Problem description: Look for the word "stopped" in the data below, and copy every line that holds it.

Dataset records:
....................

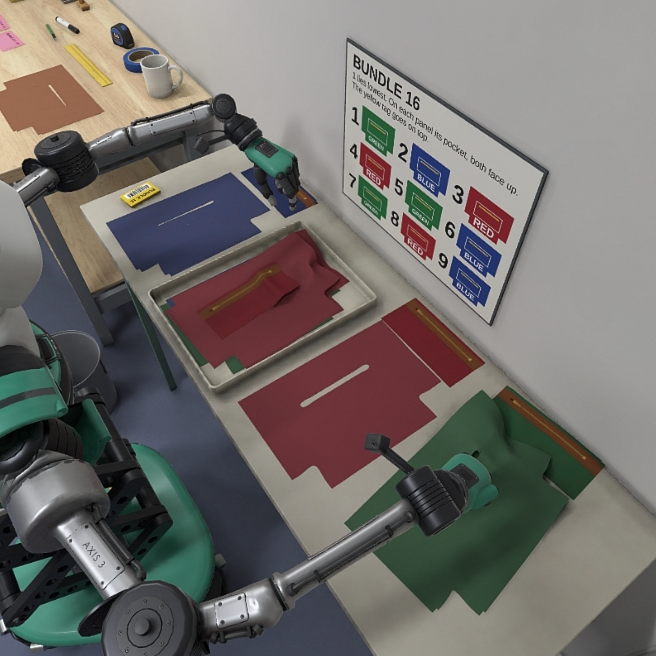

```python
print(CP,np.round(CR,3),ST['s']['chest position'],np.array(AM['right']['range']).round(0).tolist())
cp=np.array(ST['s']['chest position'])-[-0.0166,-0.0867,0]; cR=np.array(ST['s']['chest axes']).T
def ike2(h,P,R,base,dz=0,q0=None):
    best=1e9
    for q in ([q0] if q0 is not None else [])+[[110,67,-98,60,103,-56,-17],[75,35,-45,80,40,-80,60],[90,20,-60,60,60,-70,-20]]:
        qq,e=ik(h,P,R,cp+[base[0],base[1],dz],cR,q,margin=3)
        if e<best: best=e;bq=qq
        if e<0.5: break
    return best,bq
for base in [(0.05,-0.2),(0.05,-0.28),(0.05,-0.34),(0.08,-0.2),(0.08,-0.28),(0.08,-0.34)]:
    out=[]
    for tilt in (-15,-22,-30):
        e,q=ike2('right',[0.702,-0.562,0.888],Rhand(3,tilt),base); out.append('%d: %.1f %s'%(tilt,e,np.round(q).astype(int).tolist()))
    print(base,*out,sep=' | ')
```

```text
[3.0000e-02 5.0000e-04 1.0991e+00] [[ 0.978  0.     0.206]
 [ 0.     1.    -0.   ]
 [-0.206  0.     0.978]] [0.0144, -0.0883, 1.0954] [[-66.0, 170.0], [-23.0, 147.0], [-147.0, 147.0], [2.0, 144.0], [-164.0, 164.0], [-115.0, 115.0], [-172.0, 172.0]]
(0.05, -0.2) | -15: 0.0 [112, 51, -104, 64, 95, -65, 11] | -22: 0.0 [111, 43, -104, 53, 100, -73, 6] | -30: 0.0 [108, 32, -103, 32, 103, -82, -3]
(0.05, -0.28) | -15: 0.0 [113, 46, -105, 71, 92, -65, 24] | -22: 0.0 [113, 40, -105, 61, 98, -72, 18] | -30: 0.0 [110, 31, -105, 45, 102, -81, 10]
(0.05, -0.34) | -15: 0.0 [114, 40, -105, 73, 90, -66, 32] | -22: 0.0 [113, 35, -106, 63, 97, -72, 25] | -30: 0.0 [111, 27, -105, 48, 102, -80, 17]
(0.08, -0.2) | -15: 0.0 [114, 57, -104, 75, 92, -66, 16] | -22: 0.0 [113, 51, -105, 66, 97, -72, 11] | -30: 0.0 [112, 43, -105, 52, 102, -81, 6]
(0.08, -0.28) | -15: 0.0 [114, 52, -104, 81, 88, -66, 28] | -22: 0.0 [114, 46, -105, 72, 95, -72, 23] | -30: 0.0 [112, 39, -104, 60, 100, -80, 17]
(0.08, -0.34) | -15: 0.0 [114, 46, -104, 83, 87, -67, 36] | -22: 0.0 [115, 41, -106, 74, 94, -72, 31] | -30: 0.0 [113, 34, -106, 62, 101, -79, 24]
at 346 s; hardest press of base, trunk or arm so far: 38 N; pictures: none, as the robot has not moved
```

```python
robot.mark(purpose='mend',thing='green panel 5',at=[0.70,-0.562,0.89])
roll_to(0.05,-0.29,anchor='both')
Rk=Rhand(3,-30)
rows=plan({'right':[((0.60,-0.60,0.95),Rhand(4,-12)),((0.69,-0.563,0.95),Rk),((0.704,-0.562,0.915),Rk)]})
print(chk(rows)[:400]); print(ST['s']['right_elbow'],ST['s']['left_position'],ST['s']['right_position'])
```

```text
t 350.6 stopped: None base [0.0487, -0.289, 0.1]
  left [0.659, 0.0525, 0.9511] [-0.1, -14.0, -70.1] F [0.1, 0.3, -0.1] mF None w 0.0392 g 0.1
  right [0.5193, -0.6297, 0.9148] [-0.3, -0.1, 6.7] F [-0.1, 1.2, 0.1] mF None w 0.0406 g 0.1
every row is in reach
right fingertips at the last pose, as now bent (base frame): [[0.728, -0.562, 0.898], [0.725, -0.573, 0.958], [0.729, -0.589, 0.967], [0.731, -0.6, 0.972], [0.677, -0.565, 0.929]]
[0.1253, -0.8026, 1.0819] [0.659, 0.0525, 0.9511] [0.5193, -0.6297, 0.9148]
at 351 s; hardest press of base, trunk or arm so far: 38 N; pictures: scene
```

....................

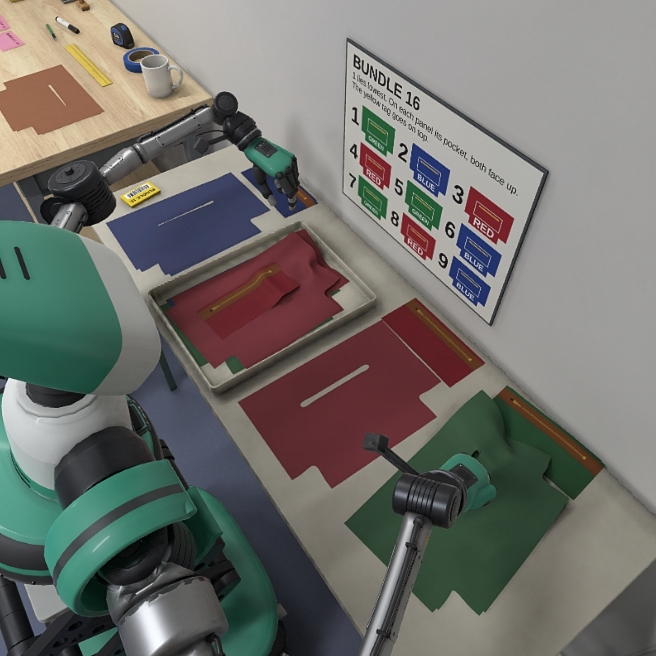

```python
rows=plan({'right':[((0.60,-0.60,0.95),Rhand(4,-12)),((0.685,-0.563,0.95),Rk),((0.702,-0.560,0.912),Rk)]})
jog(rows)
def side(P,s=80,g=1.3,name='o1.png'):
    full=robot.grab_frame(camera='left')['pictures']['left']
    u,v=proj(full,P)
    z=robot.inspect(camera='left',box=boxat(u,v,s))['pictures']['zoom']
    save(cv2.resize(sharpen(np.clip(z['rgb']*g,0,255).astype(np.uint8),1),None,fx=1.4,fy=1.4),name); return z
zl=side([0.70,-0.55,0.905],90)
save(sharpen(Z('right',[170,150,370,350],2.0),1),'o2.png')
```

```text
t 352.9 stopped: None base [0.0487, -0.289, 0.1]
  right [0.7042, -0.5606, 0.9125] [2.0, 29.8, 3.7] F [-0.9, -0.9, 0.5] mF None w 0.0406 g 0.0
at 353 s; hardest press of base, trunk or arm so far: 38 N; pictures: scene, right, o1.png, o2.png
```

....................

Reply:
t 350.6 stopped: None base [0.0487, -0.289, 0.1]
t 352.9 stopped: None base [0.0487, -0.289, 0.1]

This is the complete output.